Adventure is Out There

February 2014

Endo

Kenji Endo prepares for circus life at an early age.

How many times have you tried to run away from home? For me it was only once, and a pretty lame try. When I was six or seven, I remember getting furious at my parents during dinner, probably because I didn’t want to eat my vegetables or something, and angrily announced that I was going to run away. I ran up to my room, hastily packed a knapsack full of all the essentials, including a flashlight, a sleeve of graham crackers, and my stuffed animal rabbit, and left. Sort of. I dramatically exited the house through the garage, opened and closed the power door, still inside and then hid in the corner of the garage. Behind the shovels and painting supplies, I waited. I guess what my seven-year-old brain was plotting was to simply make my parents think I had run away. Once their guilt had accumulated unbearably, they would start the search party, and I would reveal my hiding place and accept their profuse apologies. I think I lasted for about an hour before my rations ran out. As I slipped into the house in shame, my first and only grand run-away plan was over.

I think most of us have one of those stories, trying to run away. While I only made it as far as my garage, Greg Szumel ’14 made it all the way to his backyard. At four, Ellie McGinnis ’14 made it over a mile with a packed suitcase before turning back.

I still occasionally want to run away, though not for the same reasons I had as a kid. Now-a-days, it is not because of that seven-year-old rebellion against my parents’ vegetable-imposing ways, but for some underlying childhood wishes – for adventure, a change of scenery, or a new start.

At Baynard track, where indoor track practices, there’s a freight train that passes by every other day or so around 4:30pm. I sometimes fantasize about running alongside the train as it passes, jumping into one of the empty cargo containers and seeing where it may take me. It appears to head east from Baynard, probably traveling towards the Delaware River and then north towards Philadelphia. Maybe it would take me all the way to Maine.

Other days, I wonder what would happen if I took Exit 165A to I-95 South instead of 165B I-95 North towards school. Where would it take me? With a full tank of gas, and my family’s Ford Fusion hybrid, I could maybe make it as far as Asheville, NC. Once out of gas, maybe I could live the life of Ana and Ruby in Charles Frazier’s Cold Mountain, tending a farm in the Blue Ridge Mountains. Or I could hitchhike continuing south, until I find a traveling circus. I could finally put the bag of modeling balloons in my closet, my mediocre juggling skills, and the unicycle I got for my tenth birthday to good use.

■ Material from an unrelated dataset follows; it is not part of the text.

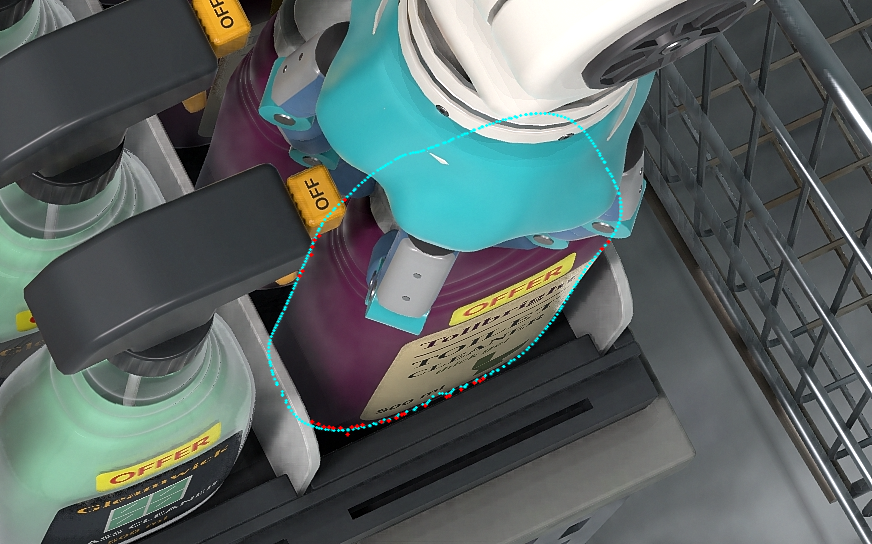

I suppose this wanderlust is sometimes driven from a desire to break boredom and routine. Days seem to become a bit monotonous at times – wake up at 5:50, leave the house at 6:20, get to school, go to class, go to break at 10:15, go to class, eat lunch at 12:45, go to class, go to practice, go home, eat dinner at 7:00, do homework until 12:00, go to bed, repeat. Maybe all I want is a break in this routine, a change of scenery, a change of pace. Or maybe I daydream about running away, starting a new life, out of fear of the present. When things get hard, my immediate instinct is to think of ways out, flight over fight.

Yet, as Lola expresses in Junot Díaz’s The Brief Wondrous Life of Oscar Wao, “The only way out is in.”

With limited money, gas, or guts, I would never actually carry out any of these irrational fantasies, just as I never actually ran away as a kid. Once the initial thrill of adventure is exhausted, life as a hobo riding the trains or as the lone wolf hiking the Blue Ridge Mountains would get difficult really fast. I would miss my family and friends, indoor plumbing, and Wawa too much. But it is nice to fantasize sometimes about those “What if?s”, about running away in search of adventure to start over, just to wonder if I could.

Yet, there are breaks in the routine, adventures waiting on the horizon that make me excited for the future. There are new flavors of Ben & Jerry’s to taste, different trails to run on, new books to read, more shows and movies on Netflix than I could ever physically watch (though I can try, can’t I?). In my near future, I will be starting college (knock-on-wood), an expedition in itself. I cannot wait for that adventure, in a new city or town, with new people to meet, new experiences to be had. Yet, it will be nice to know that wherever I go on my quest, in pursuing my wanderlust, there is a place back home I can return to.

As Up taught us, adventure is out there. It’s time to go and find it.